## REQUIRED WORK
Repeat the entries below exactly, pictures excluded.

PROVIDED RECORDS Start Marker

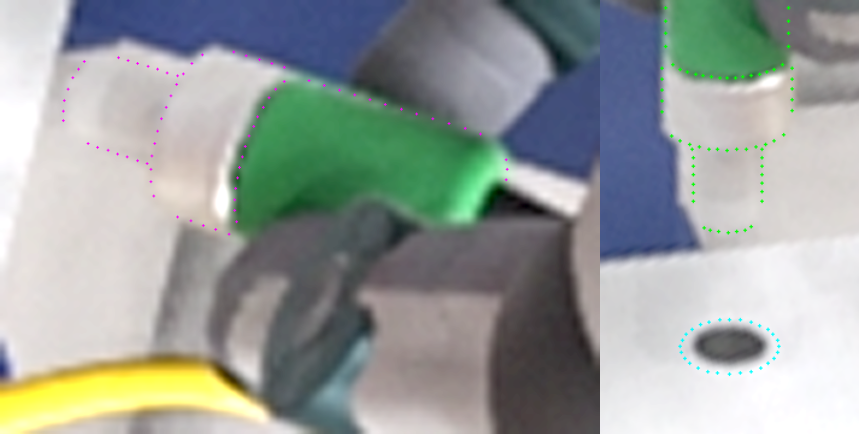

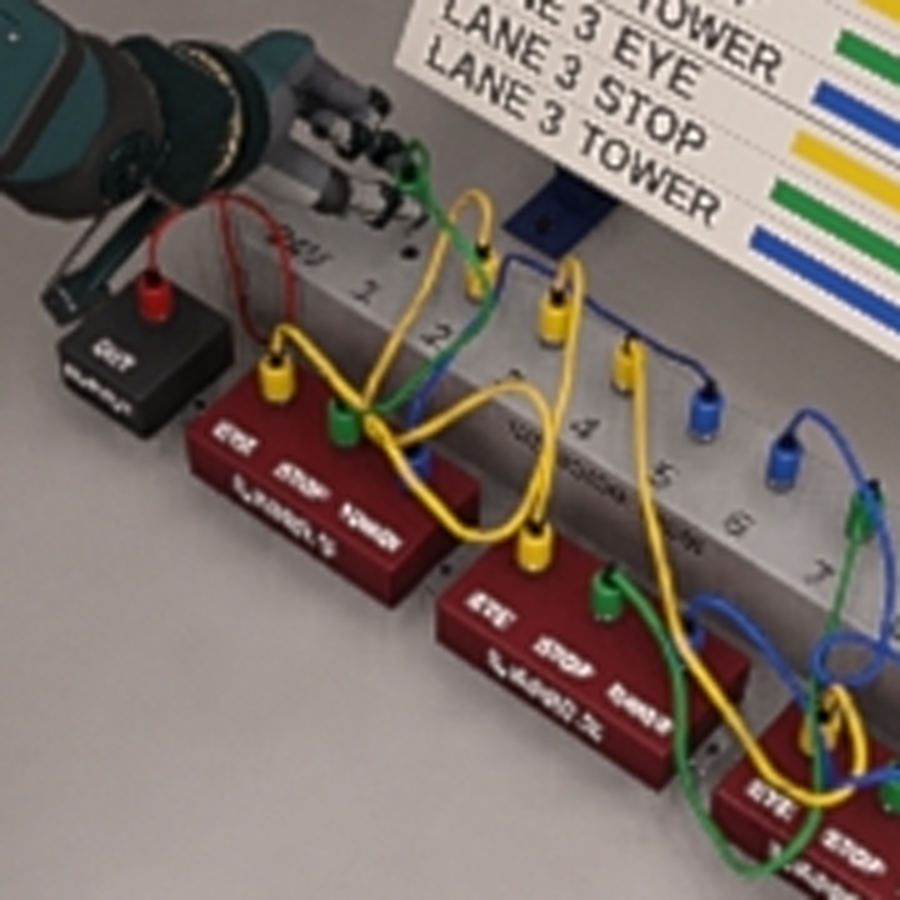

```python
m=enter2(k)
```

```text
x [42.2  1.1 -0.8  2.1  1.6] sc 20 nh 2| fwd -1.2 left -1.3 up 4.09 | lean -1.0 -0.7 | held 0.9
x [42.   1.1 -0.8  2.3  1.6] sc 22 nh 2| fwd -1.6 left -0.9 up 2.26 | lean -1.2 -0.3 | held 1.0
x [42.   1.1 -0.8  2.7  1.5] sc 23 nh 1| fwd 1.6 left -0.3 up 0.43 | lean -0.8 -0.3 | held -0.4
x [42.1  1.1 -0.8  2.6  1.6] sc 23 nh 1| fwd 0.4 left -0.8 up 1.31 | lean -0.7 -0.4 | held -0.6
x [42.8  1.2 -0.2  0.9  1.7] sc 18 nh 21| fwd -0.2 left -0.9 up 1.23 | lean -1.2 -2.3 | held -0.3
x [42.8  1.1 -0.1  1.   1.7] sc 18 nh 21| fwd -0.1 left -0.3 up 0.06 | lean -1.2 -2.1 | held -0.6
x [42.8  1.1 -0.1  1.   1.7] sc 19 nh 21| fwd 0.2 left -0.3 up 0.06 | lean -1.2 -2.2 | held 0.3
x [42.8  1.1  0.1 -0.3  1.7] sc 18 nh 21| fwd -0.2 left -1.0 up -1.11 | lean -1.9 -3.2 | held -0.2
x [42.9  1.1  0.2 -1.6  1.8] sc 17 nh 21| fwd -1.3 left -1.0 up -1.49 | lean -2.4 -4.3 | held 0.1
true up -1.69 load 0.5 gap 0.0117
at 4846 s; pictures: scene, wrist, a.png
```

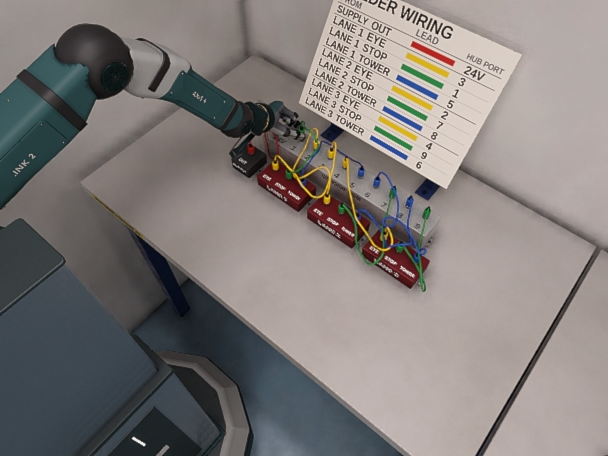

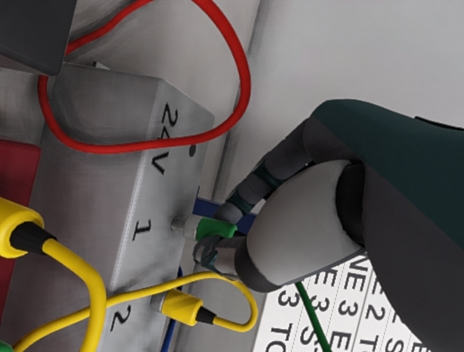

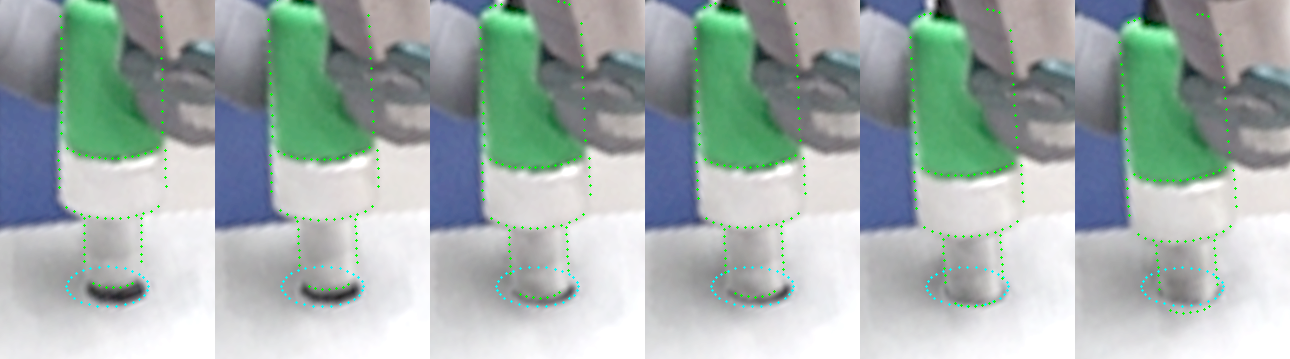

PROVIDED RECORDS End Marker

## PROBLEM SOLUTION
```python
m=enter2(k)
```

```text
x [42.2  1.1 -0.8  2.1  1.6] sc 20 nh 2| fwd -1.2 left -1.3 up 4.09 | lean -1.0 -0.7 | held 0.9
x [42.   1.1 -0.8  2.3  1.6] sc 22 nh 2| fwd -1.6 left -0.9 up 2.26 | lean -1.2 -0.3 | held 1.0
x [42.   1.1 -0.8  2.7  1.5] sc 23 nh 1| fwd 1.6 left -0.3 up 0.43 | lean -0.8 -0.3 | held -0.4
x [42.1  1.1 -0.8  2.6  1.6] sc 23 nh 1| fwd 0.4 left -0.8 up 1.31 | lean -0.7 -0.4 | held -0.6
x [42.8  1.2 -0.2  0.9  1.7] sc 18 nh 21| fwd -0.2 left -0.9 up 1.23 | lean -1.2 -2.3 | held -0.3
x [42.8  1.1 -0.1  1.   1.7] sc 18 nh 21| fwd -0.1 left -0.3 up 0.06 | lean -1.2 -2.1 | held -0.6
x [42.8  1.1 -0.1  1.   1.7] sc 19 nh 21| fwd 0.2 left -0.3 up 0.06 | lean -1.2 -2.2 | held 0.3
x [42.8  1.1  0.1 -0.3  1.7] sc 18 nh 21| fwd -0.2 left -1.0 up -1.11 | lean -1.9 -3.2 | held -0.2
x [42.9  1.1  0.2 -1.6  1.8] sc 17 nh 21| fwd -1.3 left -1.0 up -1.49 | lean -2.4 -4.3 | held 0.1
true up -1.69 load 0.5 gap 0.0117
at 4846 s; pictures: scene, wrist, a.png
```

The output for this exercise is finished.